The young woman leans over, sobbing and shaking, begging Jillian to make it stop. Jillian only gets closer to her face and screams: “UNLESS YOU FAINT, PUKE OR DIE…KEEP WALKING!” The woman continues to walk, tears and sweat dripping down her face as Jillian shouts directly into her ears. (The Official Biggest Loser Season 6 Channel, 2008).

Another man is bent over wheezing as Jillian tells him that she will “break every bone in his body” unless he continues to run. A look of contempt and disgust crosses her face as the man begins to vomit, she tells him to “do it in front of her” so that she knows that he isn’t faking it (Jillian Michaels is god, 2008).

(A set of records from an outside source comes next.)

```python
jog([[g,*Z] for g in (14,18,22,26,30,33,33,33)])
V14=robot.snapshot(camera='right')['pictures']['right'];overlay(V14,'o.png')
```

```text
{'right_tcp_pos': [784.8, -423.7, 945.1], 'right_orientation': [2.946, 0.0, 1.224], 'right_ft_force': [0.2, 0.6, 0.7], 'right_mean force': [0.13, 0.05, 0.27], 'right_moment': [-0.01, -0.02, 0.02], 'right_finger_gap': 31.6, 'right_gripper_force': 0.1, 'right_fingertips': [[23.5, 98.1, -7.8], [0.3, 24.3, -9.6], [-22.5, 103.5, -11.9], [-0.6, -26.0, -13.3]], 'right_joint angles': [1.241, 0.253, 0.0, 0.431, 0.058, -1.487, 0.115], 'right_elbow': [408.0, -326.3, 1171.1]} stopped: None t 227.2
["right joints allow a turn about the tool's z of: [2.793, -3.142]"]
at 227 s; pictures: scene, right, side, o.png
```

No, these are not clips from a bad prison drama. They are scenes that fans will recognize as normal to the prime-time reality show, The Biggest Loser. The premise of the show is that a group of “morbidly obese” individuals are sent to a ranch where they will compete to lose weight with the help of Jillian and Bob, the show’s personal trainers. Viewers of the show will recognise the “scale” scenes in which the contestants are stripped, weighed and forced to look at “what they have done to their bodies.” Likewise, on YouTube, fans of the show can be treated to an array of clips from past shows showing the contestants “first workout”, which usually involved the group crying and vomiting to the sound of Jillian’s “motivational” screams. At the end of each season, contestants are brought out in front of a live studio audience to show-off their achievement of re-shaping their bodies.

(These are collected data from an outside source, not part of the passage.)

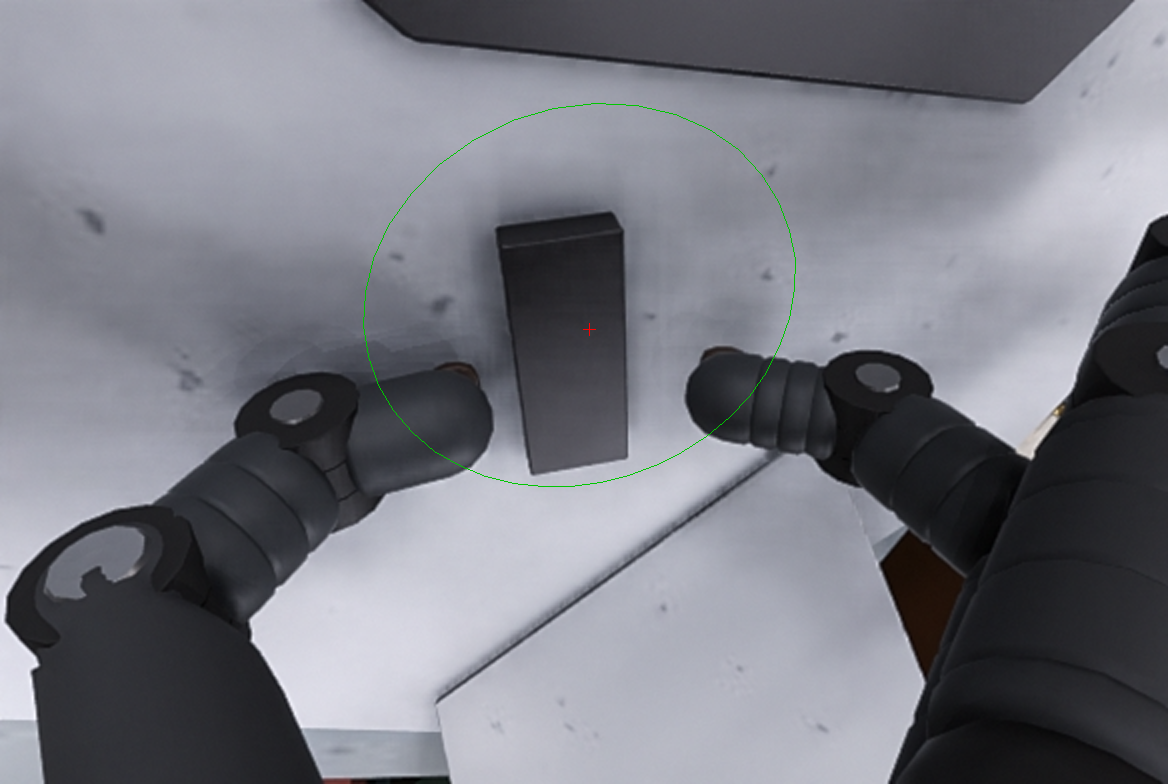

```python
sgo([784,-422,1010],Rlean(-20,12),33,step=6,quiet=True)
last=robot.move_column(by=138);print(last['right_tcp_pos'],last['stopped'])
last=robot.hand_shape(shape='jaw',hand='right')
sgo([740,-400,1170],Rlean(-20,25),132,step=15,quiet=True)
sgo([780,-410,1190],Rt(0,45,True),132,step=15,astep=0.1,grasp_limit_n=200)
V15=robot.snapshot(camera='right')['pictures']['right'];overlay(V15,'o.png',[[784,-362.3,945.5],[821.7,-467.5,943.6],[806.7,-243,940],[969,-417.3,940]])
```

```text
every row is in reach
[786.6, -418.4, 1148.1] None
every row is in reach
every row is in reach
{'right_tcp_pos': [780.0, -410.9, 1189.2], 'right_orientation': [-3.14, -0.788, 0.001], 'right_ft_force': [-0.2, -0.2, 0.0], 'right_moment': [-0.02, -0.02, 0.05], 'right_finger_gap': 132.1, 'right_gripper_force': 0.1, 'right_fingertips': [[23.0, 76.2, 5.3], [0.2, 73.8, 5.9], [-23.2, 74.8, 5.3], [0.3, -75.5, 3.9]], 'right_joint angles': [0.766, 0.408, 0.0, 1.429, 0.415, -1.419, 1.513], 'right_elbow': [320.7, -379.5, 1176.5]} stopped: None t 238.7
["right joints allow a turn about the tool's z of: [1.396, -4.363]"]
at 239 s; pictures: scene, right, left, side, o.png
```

The Biggest Loser sets the standard outline for weight-loss TV; shows such as You Are What You Eat, Secret Eaters and Fat Families all follow this narrative of an “inspirational journey” where contestants can “better themselves.” Along the way on this journey, the audience relishes in the public belittling of bodies that have strayed from the norm. In scenes that are reminiscent of spectators at a Victorian circus, we gasp from our sofas at the up-close shots of their naked flesh, crying: “how could you let yourself get like that?!” and “why don’t they just stop eating?!”

Yes, fat is unhealthy. But why is it that we allow the humiliation and dehumanisation of people because it is “good for their health?” Can it be good for an individual’s health to have “entertainment” shows repeatedly insinuate that someone of your body type is lazy, gluttonous, out of control and – that all important catchphrase – a “drain on the NHS”? Why is it that we prioritize the physical over the mental, ignoring the fact that self-hatred and body-shame are not good for one’s health either? For example, Secret Eaters supports the notion that fat people are not to be trusted, claiming to show individuals “what they think they eat and what they really eat” for the benefit of a smug audience who can rest assured that the fat woman in the office who eats a salad at lunch “isn’t just eating that.” Likewise, Fat Families – a UK reality show based around Steve Miller’s attempt to “wipe out the obesity epidemic that is sweeping the UK” – shows Miller travelling around the country raiding fat people’s fridges as “proof” that being overweight is the responsibility of the individual. As Miller states, they need to “get off their wobbly bums and melt that lard”, implying that fat people need a stern hand to guide them towards the right way of living (Kaibigan, 2015). Once they have completed their weight loss, the “new” individual is subsequently cast off into the sunset to live their more-fulfilled lives “re-born” as a hetero-normatively attractive citizen, reminding the audience that they too can escape the “threat of obesity” and lead a “cleaner” life.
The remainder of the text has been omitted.